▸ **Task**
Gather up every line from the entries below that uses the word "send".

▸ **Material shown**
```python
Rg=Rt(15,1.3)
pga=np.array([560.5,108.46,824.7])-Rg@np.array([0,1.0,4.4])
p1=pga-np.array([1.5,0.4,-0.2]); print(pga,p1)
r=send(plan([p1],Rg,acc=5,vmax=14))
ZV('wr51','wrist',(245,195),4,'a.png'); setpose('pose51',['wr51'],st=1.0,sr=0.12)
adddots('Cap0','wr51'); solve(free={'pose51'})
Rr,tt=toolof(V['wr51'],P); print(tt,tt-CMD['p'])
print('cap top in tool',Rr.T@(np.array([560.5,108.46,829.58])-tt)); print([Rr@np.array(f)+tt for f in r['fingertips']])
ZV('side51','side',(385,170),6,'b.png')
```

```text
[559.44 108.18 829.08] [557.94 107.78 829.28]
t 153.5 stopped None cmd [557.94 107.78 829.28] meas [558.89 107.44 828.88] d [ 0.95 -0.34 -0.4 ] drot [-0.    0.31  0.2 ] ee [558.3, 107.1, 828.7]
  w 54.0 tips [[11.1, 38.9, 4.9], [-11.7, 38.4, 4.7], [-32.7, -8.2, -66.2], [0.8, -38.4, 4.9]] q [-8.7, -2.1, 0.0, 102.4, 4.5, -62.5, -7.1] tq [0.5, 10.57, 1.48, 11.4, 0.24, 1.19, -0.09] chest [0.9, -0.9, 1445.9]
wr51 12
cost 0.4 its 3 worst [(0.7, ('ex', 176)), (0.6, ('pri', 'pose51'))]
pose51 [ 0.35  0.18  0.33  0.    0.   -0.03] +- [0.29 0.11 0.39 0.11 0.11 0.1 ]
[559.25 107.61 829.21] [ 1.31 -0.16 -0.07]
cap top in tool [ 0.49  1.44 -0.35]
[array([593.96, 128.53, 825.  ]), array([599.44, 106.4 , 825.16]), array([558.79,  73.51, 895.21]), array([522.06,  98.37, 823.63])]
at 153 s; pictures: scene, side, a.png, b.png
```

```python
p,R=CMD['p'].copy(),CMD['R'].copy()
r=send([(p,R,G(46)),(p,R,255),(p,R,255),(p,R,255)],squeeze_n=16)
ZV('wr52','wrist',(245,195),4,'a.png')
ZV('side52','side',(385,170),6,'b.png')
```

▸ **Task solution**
r=send(plan([p1],Rg,acc=5,vmax=14))
r=send([(p,R,G(46)),(p,R,255),(p,R,255),(p,R,255)],squeeze_n=16)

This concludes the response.